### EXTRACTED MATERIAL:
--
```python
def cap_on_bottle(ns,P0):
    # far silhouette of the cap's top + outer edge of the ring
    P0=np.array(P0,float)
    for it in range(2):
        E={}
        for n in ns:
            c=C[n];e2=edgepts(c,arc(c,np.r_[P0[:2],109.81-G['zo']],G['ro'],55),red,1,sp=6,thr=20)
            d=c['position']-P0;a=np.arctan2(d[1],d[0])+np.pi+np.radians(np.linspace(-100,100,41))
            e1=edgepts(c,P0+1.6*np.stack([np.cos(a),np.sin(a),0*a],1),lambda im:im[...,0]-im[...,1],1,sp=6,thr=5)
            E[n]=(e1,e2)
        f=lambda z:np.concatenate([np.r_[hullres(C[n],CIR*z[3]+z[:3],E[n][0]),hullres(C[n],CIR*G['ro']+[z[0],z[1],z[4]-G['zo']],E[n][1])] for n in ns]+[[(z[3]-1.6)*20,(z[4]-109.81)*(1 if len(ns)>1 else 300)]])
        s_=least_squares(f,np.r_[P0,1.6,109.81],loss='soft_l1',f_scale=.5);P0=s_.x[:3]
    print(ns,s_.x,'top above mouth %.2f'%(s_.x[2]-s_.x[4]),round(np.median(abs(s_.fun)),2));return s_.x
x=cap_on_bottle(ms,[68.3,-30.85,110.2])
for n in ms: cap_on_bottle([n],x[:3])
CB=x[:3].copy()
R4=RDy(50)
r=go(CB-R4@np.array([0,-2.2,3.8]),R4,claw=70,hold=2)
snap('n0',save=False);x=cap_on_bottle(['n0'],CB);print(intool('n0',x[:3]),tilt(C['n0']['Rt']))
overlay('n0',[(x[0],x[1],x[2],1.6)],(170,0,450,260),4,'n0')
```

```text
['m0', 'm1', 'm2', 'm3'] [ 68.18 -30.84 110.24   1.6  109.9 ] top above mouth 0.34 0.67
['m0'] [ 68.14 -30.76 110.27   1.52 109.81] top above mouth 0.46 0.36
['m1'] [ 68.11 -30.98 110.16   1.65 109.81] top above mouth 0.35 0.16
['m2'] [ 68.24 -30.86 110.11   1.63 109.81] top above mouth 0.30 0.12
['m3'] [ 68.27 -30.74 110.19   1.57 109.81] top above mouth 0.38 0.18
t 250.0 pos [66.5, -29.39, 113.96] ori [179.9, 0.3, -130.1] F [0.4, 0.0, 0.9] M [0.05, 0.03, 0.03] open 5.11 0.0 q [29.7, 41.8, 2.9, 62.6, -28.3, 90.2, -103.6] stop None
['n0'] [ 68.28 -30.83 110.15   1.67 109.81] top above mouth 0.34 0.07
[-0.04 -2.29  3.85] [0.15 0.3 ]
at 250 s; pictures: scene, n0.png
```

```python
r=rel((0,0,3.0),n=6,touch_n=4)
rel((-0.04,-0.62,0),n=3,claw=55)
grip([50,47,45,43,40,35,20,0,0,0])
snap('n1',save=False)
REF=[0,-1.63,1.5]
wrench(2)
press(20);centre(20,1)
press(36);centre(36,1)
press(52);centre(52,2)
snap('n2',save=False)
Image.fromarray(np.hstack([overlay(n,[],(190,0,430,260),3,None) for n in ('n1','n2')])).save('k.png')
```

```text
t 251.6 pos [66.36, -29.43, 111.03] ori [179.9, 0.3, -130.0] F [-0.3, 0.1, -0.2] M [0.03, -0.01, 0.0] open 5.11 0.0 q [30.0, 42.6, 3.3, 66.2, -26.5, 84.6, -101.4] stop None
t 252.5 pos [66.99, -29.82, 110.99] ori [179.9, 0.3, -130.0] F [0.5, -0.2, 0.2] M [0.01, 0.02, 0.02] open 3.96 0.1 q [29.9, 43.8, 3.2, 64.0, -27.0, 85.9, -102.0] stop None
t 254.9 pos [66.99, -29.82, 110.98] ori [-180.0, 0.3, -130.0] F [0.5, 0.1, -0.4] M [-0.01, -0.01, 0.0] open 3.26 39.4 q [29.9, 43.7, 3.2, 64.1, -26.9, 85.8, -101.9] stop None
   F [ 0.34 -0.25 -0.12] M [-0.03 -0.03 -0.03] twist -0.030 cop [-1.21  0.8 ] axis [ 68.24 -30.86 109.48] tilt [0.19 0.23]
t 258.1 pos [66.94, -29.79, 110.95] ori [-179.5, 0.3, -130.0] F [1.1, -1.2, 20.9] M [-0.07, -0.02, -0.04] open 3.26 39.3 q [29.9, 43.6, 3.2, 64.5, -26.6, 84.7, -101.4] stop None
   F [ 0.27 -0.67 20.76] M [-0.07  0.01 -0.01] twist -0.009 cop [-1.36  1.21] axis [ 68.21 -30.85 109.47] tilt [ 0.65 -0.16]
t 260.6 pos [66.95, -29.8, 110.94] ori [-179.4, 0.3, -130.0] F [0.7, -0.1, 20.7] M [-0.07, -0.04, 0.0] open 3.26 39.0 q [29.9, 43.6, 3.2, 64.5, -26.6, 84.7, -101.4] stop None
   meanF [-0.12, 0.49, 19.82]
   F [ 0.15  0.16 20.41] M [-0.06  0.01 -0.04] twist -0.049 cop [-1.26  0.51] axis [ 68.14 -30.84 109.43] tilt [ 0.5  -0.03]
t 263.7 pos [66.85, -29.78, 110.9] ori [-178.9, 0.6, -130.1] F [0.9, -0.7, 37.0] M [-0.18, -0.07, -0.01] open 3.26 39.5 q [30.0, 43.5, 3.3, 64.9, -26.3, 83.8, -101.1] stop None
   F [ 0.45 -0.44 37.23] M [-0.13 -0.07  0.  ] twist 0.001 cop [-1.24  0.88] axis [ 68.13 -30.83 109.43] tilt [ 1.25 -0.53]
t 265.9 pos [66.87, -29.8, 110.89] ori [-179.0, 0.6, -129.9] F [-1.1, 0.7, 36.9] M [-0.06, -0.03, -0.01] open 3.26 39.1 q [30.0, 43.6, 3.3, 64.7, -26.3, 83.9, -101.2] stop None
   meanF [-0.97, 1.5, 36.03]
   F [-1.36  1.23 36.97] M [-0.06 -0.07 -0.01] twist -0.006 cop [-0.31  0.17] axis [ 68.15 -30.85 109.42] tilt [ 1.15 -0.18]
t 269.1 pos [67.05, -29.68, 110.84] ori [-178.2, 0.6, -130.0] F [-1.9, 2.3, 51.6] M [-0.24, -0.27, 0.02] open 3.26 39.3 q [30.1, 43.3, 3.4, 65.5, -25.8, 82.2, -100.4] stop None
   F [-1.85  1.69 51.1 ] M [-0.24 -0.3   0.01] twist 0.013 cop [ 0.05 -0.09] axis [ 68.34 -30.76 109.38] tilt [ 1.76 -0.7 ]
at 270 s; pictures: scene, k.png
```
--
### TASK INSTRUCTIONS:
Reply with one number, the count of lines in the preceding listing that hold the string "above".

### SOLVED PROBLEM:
7